N° 1269 | Le 17 mars 2020 | Critiques de livres (accès libre)
Choisir la bonne réponse
Afin de (se) convaincre que les jeunes radicalisés sont amendables, quand l’opinion courante les rejette dans une altérité irréductible, les travailleurs sociaux évoquent volontiers l’emprise et l’embrigadement dont ils seraient victimes. Pourtant, le succès d’une idéologie dépend avant tout de l’écho qu’elle produit avec les ressentis de ses potentiels adeptes. C’est cette corrélation que les deux auteurs établissent à partir de l’étude minutieuse de 166 dossiers éducatifs, d’une soixantaine d’entretiens avec des professionnels et de plusieurs audiences judiciaires. Malgré l’hétérogénéité des situations, la variété des faits, le degré inégal d’accomplissement et la fluctuation de la réponse publique, ils ont réussi à établir une typologie tout à fait utile. Même s’ils prennent la précaution de rappeler que les frontières ne sont jamais étanches, ils distinguent d’abord le groupe dit de la « radicalité apaisante ». Ce sont surtout des femmes qui recherchent une protection contre un environnement menaçant, la religion servant de guide et de cadre, fournissant des repères symboliques stables et étayants, apportant routine et prévisibilité dans un monde vécu comme instable. Second groupe, celui de la « radicalité rebelle » qui s’oppose, la provocation devenant une opportunité facile pour marquer sa contestation du cadre familial et institutionnel.
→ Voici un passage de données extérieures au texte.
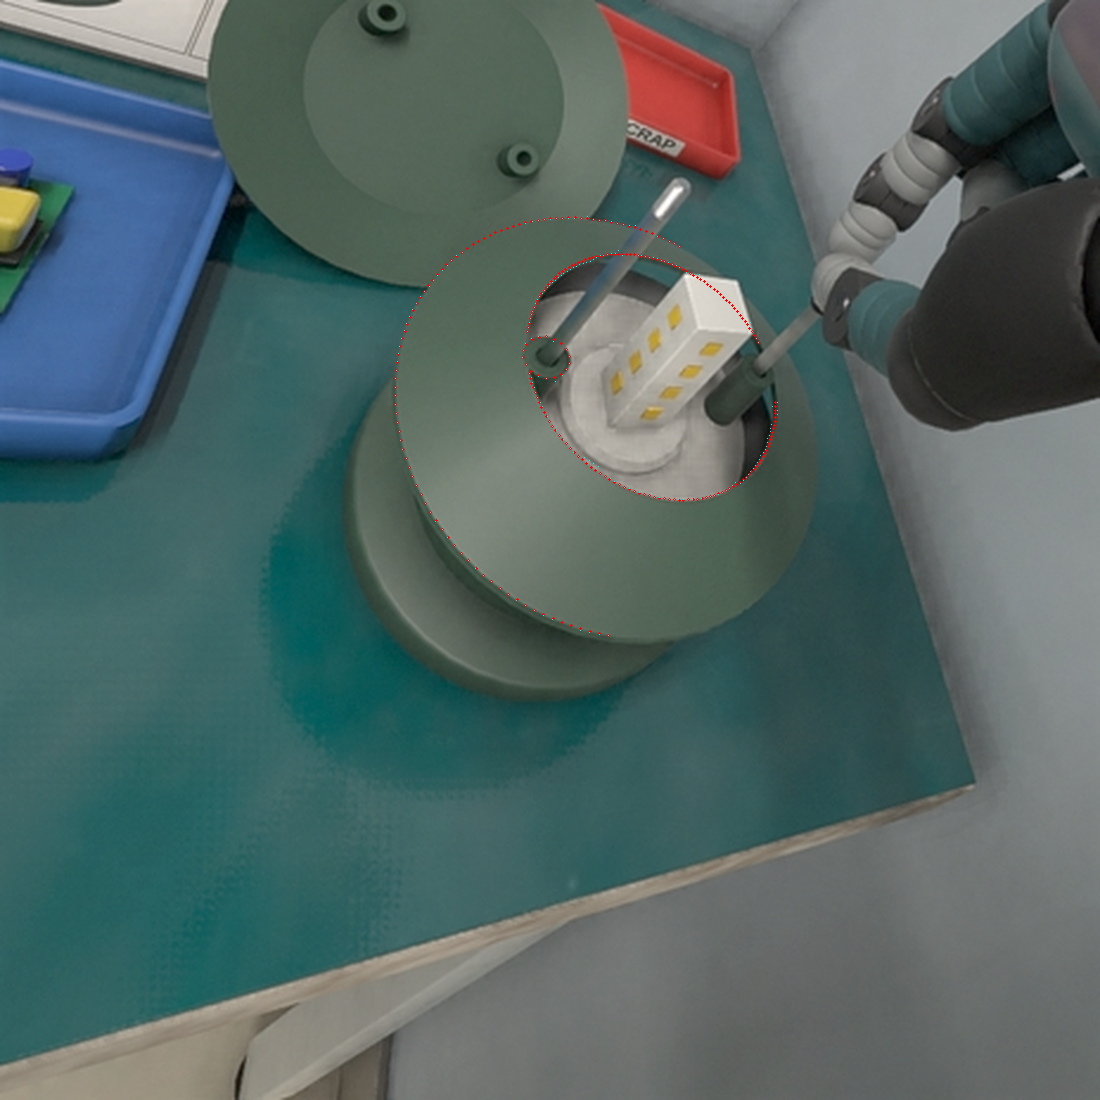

Les attitudes intransigeantes et les propos outranciers n’ont alors d’autres fondements que d’ébranler l’autorité des adultes, l’exhibition d’une dangerosité potentielle permettant d’être pris au sérieux. Troisième catégorie, la « radicalité agonistique ». Coutumiers d’une délinquance qui les confronte traditionnellement aux institutions judiciaires et éducatives, ces jeunes trouvent dans l’extrémisme des valeurs familières fondées sur la force, le conflit violent et la brutalité des relations. Enfin, vient la « radicalité utopique » tendant vers la quête d’idéal. Pour ces mineurs issus de familles stables ayant privilégié leur scolarité, la conversion permet de substituer le projet parental de réussite sociale qu’ils n’ont pas réussi à réaliser par l’utopie d’une communauté mythifiée, censée leur permettre de redéfinir leur position sociale, de résoudre leurs problèmes, de gagner leur autonomie… Pour n’être pas facile, l’identification du registre dans lequel un jeune s’inscrit apparaît utile pour adapter sa réponse.